Shipping rates are a major component of trade costs, so the new hike poses an additional challenge to the world economy as it struggles to recover from the worst global crisis since the Great Depression.

“The Ever Given incident reminded the world just how much we rely on shipping,” said Jan Hoffmann, head of UNCTAD’s trade and logistics branch. “About 80% of the goods we consume are carried by ships, but we easily forget this.”

Container rates have a particular impact on global trade, since almost all manufactured goods – including clothes, medicines and processed food products – are shipped in containers. A new UNCTAD policy brief examines why freight rates surged during the pandemic and what must be done to avoid a similar situation in the future.

Unprecedented shortage

Contrary to expectations, demand for container shipping has grown during the pandemic, bouncing back quickly from an initial slowdown.
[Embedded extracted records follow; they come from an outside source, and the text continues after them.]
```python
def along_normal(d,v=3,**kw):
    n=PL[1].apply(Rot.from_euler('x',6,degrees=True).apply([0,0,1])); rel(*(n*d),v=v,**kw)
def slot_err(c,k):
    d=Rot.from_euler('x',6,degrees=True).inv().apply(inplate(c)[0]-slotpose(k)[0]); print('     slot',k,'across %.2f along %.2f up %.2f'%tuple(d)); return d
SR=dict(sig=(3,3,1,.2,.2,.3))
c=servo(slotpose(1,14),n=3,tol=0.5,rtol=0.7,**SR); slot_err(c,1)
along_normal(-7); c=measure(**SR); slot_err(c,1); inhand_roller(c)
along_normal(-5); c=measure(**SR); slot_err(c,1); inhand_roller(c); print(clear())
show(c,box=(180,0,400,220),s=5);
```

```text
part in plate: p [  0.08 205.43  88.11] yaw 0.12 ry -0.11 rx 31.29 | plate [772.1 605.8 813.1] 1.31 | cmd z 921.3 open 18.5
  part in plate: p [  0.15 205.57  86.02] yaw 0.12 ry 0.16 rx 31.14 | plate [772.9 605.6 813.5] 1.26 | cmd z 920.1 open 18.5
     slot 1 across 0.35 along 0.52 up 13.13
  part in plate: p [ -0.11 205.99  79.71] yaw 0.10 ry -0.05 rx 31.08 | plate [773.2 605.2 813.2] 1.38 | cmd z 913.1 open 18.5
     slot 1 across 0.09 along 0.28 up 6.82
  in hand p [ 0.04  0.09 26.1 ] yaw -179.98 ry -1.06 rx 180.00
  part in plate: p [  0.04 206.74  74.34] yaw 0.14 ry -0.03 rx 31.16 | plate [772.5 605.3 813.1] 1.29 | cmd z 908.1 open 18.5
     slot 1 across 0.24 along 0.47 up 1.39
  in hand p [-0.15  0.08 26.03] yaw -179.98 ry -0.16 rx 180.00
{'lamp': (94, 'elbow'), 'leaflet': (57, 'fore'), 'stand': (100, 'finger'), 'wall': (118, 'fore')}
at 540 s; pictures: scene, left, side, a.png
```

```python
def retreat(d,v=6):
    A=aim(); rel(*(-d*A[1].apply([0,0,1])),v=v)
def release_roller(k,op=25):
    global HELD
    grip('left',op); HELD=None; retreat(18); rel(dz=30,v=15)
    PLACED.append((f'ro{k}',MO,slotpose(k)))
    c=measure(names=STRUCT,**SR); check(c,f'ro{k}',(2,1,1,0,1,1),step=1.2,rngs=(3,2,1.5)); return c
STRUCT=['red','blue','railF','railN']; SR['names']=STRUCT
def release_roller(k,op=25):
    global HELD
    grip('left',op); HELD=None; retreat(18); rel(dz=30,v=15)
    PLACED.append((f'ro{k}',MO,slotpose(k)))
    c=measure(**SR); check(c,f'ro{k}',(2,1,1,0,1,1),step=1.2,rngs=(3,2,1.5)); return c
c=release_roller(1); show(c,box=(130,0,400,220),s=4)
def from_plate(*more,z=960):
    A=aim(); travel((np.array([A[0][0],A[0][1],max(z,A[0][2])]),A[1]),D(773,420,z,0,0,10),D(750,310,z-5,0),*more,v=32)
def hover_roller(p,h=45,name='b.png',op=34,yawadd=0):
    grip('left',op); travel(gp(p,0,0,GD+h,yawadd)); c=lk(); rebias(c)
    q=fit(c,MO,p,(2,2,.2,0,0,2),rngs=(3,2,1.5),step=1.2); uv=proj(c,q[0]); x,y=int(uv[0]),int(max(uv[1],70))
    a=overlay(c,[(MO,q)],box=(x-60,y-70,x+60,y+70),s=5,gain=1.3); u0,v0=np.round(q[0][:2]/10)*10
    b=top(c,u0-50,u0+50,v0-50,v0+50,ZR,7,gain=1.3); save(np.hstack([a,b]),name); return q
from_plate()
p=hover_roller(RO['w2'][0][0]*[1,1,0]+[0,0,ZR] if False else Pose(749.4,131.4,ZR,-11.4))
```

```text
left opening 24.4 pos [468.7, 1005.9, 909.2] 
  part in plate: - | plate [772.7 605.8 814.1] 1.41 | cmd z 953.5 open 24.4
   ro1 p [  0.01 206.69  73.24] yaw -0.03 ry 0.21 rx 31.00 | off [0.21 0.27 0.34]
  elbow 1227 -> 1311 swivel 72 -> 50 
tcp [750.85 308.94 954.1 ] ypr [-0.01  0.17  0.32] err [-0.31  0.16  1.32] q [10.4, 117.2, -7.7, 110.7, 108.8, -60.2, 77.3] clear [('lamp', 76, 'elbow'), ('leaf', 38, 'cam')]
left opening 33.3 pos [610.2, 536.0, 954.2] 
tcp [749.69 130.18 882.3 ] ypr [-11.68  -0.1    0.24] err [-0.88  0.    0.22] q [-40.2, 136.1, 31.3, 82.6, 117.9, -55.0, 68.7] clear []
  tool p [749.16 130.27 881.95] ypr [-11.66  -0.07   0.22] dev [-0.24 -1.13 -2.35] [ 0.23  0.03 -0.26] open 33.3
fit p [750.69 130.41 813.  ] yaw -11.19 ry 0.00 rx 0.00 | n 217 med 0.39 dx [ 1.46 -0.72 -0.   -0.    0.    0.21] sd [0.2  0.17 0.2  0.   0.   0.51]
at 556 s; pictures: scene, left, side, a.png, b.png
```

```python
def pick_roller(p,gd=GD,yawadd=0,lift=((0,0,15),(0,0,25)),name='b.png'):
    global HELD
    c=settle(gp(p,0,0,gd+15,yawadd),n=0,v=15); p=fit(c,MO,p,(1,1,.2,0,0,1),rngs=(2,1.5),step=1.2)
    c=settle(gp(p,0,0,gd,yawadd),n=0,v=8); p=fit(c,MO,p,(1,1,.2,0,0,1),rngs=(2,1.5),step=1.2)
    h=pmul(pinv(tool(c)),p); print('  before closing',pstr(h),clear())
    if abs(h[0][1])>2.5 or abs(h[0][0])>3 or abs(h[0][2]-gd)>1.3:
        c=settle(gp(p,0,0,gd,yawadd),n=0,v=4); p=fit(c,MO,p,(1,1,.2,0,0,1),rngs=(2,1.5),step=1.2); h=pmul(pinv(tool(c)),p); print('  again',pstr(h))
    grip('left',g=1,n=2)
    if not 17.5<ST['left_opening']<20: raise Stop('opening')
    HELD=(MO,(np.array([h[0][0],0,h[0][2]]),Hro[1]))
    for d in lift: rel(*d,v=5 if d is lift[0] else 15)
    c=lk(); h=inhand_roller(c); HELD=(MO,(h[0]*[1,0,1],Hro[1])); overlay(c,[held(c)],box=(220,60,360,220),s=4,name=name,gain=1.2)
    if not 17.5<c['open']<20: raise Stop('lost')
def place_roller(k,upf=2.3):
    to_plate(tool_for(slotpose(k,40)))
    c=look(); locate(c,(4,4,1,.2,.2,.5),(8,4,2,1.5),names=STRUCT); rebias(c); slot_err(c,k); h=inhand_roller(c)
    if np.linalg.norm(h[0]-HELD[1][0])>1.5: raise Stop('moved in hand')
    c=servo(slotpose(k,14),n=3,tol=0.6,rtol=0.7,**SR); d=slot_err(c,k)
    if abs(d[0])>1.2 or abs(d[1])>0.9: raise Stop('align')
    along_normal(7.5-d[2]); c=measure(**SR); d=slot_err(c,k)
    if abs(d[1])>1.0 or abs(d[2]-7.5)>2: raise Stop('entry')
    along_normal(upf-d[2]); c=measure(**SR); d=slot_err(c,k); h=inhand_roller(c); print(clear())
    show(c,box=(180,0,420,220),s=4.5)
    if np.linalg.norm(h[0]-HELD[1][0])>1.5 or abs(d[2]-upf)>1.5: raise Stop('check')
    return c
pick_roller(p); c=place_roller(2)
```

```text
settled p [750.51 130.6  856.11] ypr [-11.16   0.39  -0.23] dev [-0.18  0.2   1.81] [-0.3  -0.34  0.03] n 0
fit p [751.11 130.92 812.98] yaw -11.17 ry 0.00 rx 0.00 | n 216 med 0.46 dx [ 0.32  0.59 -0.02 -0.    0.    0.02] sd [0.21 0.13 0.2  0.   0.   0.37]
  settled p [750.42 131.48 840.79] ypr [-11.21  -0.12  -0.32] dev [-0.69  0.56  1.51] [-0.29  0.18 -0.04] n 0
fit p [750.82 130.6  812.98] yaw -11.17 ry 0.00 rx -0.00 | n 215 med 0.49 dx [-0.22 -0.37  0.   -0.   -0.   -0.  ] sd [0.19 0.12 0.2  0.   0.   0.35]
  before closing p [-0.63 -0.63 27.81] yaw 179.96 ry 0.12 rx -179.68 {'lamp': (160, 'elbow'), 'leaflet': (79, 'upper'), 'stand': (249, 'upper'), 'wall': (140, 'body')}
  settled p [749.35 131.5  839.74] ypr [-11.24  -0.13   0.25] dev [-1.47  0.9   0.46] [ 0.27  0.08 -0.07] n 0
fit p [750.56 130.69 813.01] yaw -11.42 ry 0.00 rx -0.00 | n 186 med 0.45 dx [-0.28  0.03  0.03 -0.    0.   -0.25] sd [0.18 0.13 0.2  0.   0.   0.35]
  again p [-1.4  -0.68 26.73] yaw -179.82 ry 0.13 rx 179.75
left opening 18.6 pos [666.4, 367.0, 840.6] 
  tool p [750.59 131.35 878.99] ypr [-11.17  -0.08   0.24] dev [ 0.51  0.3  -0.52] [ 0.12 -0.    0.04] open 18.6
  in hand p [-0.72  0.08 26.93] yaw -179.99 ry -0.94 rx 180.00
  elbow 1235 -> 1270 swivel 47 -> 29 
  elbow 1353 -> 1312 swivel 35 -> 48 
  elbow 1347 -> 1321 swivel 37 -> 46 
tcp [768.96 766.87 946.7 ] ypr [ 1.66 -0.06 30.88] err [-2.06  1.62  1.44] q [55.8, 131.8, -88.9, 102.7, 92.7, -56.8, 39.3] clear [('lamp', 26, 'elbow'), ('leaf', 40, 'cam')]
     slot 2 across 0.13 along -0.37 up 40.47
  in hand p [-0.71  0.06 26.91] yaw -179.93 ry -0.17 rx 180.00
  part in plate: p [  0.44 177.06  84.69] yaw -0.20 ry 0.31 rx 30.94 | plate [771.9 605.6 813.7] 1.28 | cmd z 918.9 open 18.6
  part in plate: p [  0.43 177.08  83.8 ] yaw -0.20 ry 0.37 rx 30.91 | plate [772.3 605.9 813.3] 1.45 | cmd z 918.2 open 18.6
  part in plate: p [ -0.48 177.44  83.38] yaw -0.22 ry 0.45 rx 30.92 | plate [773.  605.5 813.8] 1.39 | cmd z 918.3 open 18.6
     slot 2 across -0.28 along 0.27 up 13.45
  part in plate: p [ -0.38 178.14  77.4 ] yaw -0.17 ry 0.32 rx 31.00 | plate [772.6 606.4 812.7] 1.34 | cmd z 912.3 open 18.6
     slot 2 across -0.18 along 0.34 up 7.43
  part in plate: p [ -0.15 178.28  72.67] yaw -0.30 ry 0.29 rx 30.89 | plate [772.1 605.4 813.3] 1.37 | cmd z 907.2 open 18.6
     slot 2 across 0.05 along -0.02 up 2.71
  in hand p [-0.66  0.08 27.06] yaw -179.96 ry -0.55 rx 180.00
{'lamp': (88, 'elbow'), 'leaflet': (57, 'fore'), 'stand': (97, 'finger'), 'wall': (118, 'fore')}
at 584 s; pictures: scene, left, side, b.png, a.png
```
“Changes in consumption and shopping patterns triggered by the pandemic, including a surge in electronic commerce, as well as lockdown measures, have in fact led to increased import demand for manufactured consumer goods, a large part of which is moved in shipping containers,” the UNCTAD policy brief says.

Maritime trade flows further increased as some governments eased lockdowns and approved national stimulus packages, and businesses stocked up in anticipation of new waves of the pandemic.

“The increase in demand was stronger than expected and not met with a sufficient supply of shipping capacity,” the UNCTAD policy brief says, adding that the subsequent shortage of empty containers “is unprecedented.”

“Carriers, ports and shippers were all taken by surprise,” it says. “Empty boxes were left in places where they were not needed, and repositioning had not been planned for.”

The underlying causes are complex and include changing trade patterns and imbalances, capacity management by carriers at the beginning of the crisis and ongoing COVID-19-related delays in transport connection points, such as ports.

Rates to developing regions skyrocket

The impact on freight rates has been greatest on trade routes to developing regions, where consumers and businesses can least afford it.

Currently, rates to South America and western Africa are higher than to any other major trade region. By early 2021, for example, freight rates from China to South America had jumped 443% compared with 63% on the route between Asia and North America’s eastern coast.

Part of the explanation lies in the fact that routes from China to countries in South America and Africa are often longer. More ships are required for weekly service on these routes, meaning many containers are also “stuck” on these routes. “When empty containers are scarce, an importer in Brazil or Nigeria must pay not only for the transport of the full import container but also for the inventory holding cost of the empty container,” the policy brief says.

Another factor is the lack of return cargo. South American and western African nations import more manufactured goods than they export, and it’s costly for carriers to return empty boxes to China on long routes. Providing the necessary oversight is more challenging for authorities in developing countries, who often lack resources and expertise in international container shipping.